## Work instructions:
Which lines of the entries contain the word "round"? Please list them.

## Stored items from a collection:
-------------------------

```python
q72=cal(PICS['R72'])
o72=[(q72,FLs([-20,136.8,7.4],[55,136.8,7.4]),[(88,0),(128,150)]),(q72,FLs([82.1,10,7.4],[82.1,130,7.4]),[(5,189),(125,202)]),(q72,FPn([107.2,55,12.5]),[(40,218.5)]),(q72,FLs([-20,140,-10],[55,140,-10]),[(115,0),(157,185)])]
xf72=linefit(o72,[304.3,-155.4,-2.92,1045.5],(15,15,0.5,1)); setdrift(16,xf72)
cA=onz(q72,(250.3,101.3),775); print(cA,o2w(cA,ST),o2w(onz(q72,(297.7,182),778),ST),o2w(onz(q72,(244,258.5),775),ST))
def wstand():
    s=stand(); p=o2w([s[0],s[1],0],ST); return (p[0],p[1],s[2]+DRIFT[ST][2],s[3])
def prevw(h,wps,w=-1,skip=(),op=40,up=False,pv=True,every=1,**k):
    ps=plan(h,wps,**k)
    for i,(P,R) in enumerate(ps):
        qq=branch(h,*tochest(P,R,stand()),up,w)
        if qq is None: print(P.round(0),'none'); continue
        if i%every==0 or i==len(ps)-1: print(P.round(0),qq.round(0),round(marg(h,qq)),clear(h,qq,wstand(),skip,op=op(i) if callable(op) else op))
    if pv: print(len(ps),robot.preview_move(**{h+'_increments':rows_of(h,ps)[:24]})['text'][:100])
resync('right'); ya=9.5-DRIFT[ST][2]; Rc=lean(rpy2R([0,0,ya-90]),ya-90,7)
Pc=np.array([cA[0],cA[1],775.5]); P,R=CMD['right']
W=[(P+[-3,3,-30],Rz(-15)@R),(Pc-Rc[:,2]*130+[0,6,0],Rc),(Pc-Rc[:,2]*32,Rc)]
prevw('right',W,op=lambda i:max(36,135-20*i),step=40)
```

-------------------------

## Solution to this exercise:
        if qq is None: print(P.round(0),'none'); continue
        if i%every==0 or i==len(ps)-1: print(P.round(0),qq.round(0),round(marg(h,qq)),clear(h,qq,wstand(),skip,op=op(i) if callable(op) else op))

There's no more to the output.